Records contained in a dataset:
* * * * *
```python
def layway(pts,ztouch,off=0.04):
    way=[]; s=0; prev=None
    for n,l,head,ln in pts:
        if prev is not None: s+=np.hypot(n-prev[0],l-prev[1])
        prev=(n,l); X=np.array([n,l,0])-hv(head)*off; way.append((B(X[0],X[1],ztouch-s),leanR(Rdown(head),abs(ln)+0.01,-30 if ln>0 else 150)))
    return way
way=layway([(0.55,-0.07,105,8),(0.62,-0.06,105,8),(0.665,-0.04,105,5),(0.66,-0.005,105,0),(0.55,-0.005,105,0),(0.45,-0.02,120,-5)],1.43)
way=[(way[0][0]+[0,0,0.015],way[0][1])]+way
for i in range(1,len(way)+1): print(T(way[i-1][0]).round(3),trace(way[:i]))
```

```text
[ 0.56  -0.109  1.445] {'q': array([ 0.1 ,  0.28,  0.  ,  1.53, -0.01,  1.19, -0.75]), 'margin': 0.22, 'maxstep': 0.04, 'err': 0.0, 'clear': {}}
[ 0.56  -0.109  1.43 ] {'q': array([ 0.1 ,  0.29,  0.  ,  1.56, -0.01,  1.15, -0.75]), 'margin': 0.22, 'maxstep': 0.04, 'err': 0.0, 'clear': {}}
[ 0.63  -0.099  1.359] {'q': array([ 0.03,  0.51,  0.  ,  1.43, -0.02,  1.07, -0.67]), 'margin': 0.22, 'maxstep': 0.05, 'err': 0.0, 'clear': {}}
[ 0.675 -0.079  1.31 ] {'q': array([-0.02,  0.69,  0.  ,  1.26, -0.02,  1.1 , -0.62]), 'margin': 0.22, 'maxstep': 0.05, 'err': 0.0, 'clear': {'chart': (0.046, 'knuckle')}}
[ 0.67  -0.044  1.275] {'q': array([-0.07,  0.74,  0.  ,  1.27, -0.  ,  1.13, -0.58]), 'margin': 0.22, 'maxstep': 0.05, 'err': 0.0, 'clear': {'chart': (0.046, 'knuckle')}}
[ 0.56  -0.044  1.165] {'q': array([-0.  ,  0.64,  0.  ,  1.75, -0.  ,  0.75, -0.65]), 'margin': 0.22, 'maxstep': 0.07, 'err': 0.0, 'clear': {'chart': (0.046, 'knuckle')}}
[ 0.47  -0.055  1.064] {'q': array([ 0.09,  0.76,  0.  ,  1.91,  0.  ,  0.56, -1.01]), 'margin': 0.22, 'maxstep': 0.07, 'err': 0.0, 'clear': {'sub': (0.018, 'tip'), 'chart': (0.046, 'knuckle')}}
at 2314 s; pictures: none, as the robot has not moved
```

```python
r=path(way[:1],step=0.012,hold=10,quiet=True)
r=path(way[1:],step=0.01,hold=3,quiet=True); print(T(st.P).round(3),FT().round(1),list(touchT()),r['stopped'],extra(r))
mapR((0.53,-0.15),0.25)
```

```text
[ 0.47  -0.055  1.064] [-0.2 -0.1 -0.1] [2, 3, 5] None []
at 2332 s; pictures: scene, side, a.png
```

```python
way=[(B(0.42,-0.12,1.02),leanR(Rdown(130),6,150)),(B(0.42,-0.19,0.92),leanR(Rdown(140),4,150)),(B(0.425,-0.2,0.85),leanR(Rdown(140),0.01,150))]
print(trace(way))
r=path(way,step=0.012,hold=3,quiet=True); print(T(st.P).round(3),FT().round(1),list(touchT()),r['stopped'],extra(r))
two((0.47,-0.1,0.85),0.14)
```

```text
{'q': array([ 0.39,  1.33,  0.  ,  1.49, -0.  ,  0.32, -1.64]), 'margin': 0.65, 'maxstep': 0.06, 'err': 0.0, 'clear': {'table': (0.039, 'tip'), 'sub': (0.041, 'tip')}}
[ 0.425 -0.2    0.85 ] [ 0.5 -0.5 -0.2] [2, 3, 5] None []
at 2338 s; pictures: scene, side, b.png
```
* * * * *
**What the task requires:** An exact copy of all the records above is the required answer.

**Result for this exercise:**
```python
def layway(pts,ztouch,off=0.04):
    way=[]; s=0; prev=None
    for n,l,head,ln in pts:
        if prev is not None: s+=np.hypot(n-prev[0],l-prev[1])
        prev=(n,l); X=np.array([n,l,0])-hv(head)*off; way.append((B(X[0],X[1],ztouch-s),leanR(Rdown(head),abs(ln)+0.01,-30 if ln>0 else 150)))
    return way
way=layway([(0.55,-0.07,105,8),(0.62,-0.06,105,8),(0.665,-0.04,105,5),(0.66,-0.005,105,0),(0.55,-0.005,105,0),(0.45,-0.02,120,-5)],1.43)
way=[(way[0][0]+[0,0,0.015],way[0][1])]+way
for i in range(1,len(way)+1): print(T(way[i-1][0]).round(3),trace(way[:i]))
```

```text
[ 0.56  -0.109  1.445] {'q': array([ 0.1 ,  0.28,  0.  ,  1.53, -0.01,  1.19, -0.75]), 'margin': 0.22, 'maxstep': 0.04, 'err': 0.0, 'clear': {}}
[ 0.56  -0.109  1.43 ] {'q': array([ 0.1 ,  0.29,  0.  ,  1.56, -0.01,  1.15, -0.75]), 'margin': 0.22, 'maxstep': 0.04, 'err': 0.0, 'clear': {}}
[ 0.63  -0.099  1.359] {'q': array([ 0.03,  0.51,  0.  ,  1.43, -0.02,  1.07, -0.67]), 'margin': 0.22, 'maxstep': 0.05, 'err': 0.0, 'clear': {}}
[ 0.675 -0.079  1.31 ] {'q': array([-0.02,  0.69,  0.  ,  1.26, -0.02,  1.1 , -0.62]), 'margin': 0.22, 'maxstep': 0.05, 'err': 0.0, 'clear': {'chart': (0.046, 'knuckle')}}
[ 0.67  -0.044  1.275] {'q': array([-0.07,  0.74,  0.  ,  1.27, -0.  ,  1.13, -0.58]), 'margin': 0.22, 'maxstep': 0.05, 'err': 0.0, 'clear': {'chart': (0.046, 'knuckle')}}
[ 0.56  -0.044  1.165] {'q': array([-0.  ,  0.64,  0.  ,  1.75, -0.  ,  0.75, -0.65]), 'margin': 0.22, 'maxstep': 0.07, 'err': 0.0, 'clear': {'chart': (0.046, 'knuckle')}}
[ 0.47  -0.055  1.064] {'q': array([ 0.09,  0.76,  0.  ,  1.91,  0.  ,  0.56, -1.01]), 'margin': 0.22, 'maxstep': 0.07, 'err': 0.0, 'clear': {'sub': (0.018, 'tip'), 'chart': (0.046, 'knuckle')}}
at 2314 s; pictures: none, as the robot has not moved
```

```python
r=path(way[:1],step=0.012,hold=10,quiet=True)
r=path(way[1:],step=0.01,hold=3,quiet=True); print(T(st.P).round(3),FT().round(1),list(touchT()),r['stopped'],extra(r))
mapR((0.53,-0.15),0.25)
```

```text
[ 0.47  -0.055  1.064] [-0.2 -0.1 -0.1] [2, 3, 5] None []
at 2332 s; pictures: scene, side, a.png
```

```python
way=[(B(0.42,-0.12,1.02),leanR(Rdown(130),6,150)),(B(0.42,-0.19,0.92),leanR(Rdown(140),4,150)),(B(0.425,-0.2,0.85),leanR(Rdown(140),0.01,150))]
print(trace(way))
r=path(way,step=0.012,hold=3,quiet=True); print(T(st.P).round(3),FT().round(1),list(touchT()),r['stopped'],extra(r))
two((0.47,-0.1,0.85),0.14)
```

```text
{'q': array([ 0.39,  1.33,  0.  ,  1.49, -0.  ,  0.32, -1.64]), 'margin': 0.65, 'maxstep': 0.06, 'err': 0.0, 'clear': {'table': (0.039, 'tip'), 'sub': (0.041, 'tip')}}
[ 0.425 -0.2    0.85 ] [ 0.5 -0.5 -0.2] [2, 3, 5] None []
at 2338 s; pictures: scene, side, b.png
```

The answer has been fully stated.